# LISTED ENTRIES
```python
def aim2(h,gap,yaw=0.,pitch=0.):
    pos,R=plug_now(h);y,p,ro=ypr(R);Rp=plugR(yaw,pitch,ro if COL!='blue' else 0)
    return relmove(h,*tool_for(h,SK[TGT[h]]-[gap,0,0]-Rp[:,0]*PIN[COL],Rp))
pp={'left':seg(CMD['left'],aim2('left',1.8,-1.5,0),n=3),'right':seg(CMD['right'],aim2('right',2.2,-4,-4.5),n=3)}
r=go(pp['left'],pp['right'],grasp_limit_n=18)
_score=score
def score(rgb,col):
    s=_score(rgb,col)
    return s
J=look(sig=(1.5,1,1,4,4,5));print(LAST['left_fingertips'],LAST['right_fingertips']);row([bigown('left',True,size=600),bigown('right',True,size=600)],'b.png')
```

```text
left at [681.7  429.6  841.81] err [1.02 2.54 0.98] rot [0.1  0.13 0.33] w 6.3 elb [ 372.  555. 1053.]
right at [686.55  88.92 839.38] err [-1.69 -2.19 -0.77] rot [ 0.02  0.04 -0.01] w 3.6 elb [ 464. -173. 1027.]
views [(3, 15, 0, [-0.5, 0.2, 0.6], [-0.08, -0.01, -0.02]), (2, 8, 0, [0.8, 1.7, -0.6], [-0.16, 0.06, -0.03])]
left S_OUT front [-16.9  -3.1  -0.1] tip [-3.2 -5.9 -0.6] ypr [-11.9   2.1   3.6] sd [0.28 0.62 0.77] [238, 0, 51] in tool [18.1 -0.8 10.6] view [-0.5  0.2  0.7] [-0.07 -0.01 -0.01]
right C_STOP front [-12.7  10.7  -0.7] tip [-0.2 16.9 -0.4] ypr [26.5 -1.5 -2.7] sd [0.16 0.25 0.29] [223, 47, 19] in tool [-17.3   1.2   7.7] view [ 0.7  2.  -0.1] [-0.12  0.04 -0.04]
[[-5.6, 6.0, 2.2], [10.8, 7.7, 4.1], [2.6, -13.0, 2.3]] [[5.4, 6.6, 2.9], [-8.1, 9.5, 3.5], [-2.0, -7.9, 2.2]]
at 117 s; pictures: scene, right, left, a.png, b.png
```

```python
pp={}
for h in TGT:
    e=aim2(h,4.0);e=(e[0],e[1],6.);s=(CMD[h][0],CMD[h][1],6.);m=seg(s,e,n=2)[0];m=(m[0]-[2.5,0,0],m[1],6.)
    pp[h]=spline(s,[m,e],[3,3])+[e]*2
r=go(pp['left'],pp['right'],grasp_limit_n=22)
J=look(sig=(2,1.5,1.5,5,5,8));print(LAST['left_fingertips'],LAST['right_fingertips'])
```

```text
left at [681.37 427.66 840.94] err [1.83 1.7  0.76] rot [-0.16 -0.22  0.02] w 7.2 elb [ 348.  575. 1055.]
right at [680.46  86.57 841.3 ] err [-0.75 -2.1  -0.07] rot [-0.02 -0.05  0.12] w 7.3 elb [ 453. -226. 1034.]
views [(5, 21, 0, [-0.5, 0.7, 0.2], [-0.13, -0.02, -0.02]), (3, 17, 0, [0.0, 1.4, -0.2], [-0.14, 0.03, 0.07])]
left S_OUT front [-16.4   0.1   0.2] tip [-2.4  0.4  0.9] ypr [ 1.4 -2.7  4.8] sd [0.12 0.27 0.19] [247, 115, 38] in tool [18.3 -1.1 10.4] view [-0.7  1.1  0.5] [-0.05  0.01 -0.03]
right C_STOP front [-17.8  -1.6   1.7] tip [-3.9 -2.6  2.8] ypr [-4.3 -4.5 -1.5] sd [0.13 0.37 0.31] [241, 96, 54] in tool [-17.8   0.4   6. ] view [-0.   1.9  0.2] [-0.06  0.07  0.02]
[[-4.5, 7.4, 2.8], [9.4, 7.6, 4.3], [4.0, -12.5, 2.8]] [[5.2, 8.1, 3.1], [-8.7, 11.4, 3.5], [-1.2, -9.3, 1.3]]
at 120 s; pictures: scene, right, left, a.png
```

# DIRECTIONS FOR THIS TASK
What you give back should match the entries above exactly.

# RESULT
```python
def aim2(h,gap,yaw=0.,pitch=0.):
    pos,R=plug_now(h);y,p,ro=ypr(R);Rp=plugR(yaw,pitch,ro if COL!='blue' else 0)
    return relmove(h,*tool_for(h,SK[TGT[h]]-[gap,0,0]-Rp[:,0]*PIN[COL],Rp))
pp={'left':seg(CMD['left'],aim2('left',1.8,-1.5,0),n=3),'right':seg(CMD['right'],aim2('right',2.2,-4,-4.5),n=3)}
r=go(pp['left'],pp['right'],grasp_limit_n=18)
_score=score
def score(rgb,col):
    s=_score(rgb,col)
    return s
J=look(sig=(1.5,1,1,4,4,5));print(LAST['left_fingertips'],LAST['right_fingertips']);row([bigown('left',True,size=600),bigown('right',True,size=600)],'b.png')
```

```text
left at [681.7  429.6  841.81] err [1.02 2.54 0.98] rot [0.1  0.13 0.33] w 6.3 elb [ 372.  555. 1053.]
right at [686.55  88.92 839.38] err [-1.69 -2.19 -0.77] rot [ 0.02  0.04 -0.01] w 3.6 elb [ 464. -173. 1027.]
views [(3, 15, 0, [-0.5, 0.2, 0.6], [-0.08, -0.01, -0.02]), (2, 8, 0, [0.8, 1.7, -0.6], [-0.16, 0.06, -0.03])]
left S_OUT front [-16.9  -3.1  -0.1] tip [-3.2 -5.9 -0.6] ypr [-11.9   2.1   3.6] sd [0.28 0.62 0.77] [238, 0, 51] in tool [18.1 -0.8 10.6] view [-0.5  0.2  0.7] [-0.07 -0.01 -0.01]
right C_STOP front [-12.7  10.7  -0.7] tip [-0.2 16.9 -0.4] ypr [26.5 -1.5 -2.7] sd [0.16 0.25 0.29] [223, 47, 19] in tool [-17.3   1.2   7.7] view [ 0.7  2.  -0.1] [-0.12  0.04 -0.04]
[[-5.6, 6.0, 2.2], [10.8, 7.7, 4.1], [2.6, -13.0, 2.3]] [[5.4, 6.6, 2.9], [-8.1, 9.5, 3.5], [-2.0, -7.9, 2.2]]
at 117 s; pictures: scene, right, left, a.png, b.png
```

```python
pp={}
for h in TGT:
    e=aim2(h,4.0);e=(e[0],e[1],6.);s=(CMD[h][0],CMD[h][1],6.);m=seg(s,e,n=2)[0];m=(m[0]-[2.5,0,0],m[1],6.)
    pp[h]=spline(s,[m,e],[3,3])+[e]*2
r=go(pp['left'],pp['right'],grasp_limit_n=22)
J=look(sig=(2,1.5,1.5,5,5,8));print(LAST['left_fingertips'],LAST['right_fingertips'])
```

```text
left at [681.37 427.66 840.94] err [1.83 1.7  0.76] rot [-0.16 -0.22  0.02] w 7.2 elb [ 348.  575. 1055.]
right at [680.46  86.57 841.3 ] err [-0.75 -2.1  -0.07] rot [-0.02 -0.05  0.12] w 7.3 elb [ 453. -226. 1034.]
views [(5, 21, 0, [-0.5, 0.7, 0.2], [-0.13, -0.02, -0.02]), (3, 17, 0, [0.0, 1.4, -0.2], [-0.14, 0.03, 0.07])]
left S_OUT front [-16.4   0.1   0.2] tip [-2.4  0.4  0.9] ypr [ 1.4 -2.7  4.8] sd [0.12 0.27 0.19] [247, 115, 38] in tool [18.3 -1.1 10.4] view [-0.7  1.1  0.5] [-0.05  0.01 -0.03]
right C_STOP front [-17.8  -1.6   1.7] tip [-3.9 -2.6  2.8] ypr [-4.3 -4.5 -1.5] sd [0.13 0.37 0.31] [241, 96, 54] in tool [-17.8   0.4   6. ] view [-0.   1.9  0.2] [-0.06  0.07  0.02]
[[-4.5, 7.4, 2.8], [9.4, 7.6, 4.3], [4.0, -12.5, 2.8]] [[5.2, 8.1, 3.1], [-8.7, 11.4, 3.5], [-1.2, -9.3, 1.3]]
at 120 s; pictures: scene, right, left, a.png
```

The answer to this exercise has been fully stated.